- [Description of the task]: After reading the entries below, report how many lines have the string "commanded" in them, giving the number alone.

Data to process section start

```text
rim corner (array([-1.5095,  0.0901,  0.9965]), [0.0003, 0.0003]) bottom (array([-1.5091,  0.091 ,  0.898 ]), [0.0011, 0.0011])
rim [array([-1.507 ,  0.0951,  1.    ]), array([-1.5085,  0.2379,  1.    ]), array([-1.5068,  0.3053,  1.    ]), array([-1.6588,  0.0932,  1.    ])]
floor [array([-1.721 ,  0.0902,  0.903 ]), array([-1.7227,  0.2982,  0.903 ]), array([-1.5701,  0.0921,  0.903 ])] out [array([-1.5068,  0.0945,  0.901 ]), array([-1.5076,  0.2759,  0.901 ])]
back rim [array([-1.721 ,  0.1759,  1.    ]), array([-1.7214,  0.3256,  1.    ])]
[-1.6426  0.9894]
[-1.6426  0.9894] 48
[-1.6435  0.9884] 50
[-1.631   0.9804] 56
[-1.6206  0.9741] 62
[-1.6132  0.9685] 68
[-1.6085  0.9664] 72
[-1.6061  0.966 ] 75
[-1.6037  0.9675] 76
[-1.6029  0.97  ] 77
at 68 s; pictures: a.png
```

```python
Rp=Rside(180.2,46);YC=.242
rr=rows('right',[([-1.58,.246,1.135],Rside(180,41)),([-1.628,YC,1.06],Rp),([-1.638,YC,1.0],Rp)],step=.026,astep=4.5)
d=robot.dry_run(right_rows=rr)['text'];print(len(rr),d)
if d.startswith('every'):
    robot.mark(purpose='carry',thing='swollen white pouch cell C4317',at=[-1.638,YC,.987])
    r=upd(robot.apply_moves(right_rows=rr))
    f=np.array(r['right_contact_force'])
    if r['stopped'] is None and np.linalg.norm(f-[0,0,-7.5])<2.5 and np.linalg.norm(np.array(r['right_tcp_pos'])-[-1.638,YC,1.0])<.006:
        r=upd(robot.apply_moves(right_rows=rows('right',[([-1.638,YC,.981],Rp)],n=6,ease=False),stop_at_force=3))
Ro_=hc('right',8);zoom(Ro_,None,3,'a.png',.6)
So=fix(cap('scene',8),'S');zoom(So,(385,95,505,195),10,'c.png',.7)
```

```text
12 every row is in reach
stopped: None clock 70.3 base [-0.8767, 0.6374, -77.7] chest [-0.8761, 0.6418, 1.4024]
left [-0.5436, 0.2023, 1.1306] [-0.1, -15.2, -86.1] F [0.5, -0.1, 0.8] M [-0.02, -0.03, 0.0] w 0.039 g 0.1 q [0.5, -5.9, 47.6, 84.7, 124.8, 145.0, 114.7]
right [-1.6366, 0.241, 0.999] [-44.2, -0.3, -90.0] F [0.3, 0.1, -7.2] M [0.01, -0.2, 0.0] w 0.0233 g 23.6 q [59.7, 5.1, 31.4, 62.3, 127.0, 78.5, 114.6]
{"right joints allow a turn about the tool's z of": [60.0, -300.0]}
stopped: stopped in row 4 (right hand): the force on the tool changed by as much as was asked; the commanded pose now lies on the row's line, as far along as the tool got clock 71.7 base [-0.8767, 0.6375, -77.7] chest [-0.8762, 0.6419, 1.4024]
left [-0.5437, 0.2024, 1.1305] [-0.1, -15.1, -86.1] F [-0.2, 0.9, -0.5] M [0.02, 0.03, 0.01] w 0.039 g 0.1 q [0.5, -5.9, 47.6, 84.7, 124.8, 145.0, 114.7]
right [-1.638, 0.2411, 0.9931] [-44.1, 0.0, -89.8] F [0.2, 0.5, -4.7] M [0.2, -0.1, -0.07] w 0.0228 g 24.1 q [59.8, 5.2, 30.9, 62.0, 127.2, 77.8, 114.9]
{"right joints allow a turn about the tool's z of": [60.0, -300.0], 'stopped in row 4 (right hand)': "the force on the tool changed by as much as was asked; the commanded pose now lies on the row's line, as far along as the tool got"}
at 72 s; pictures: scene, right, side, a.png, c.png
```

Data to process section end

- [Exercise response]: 2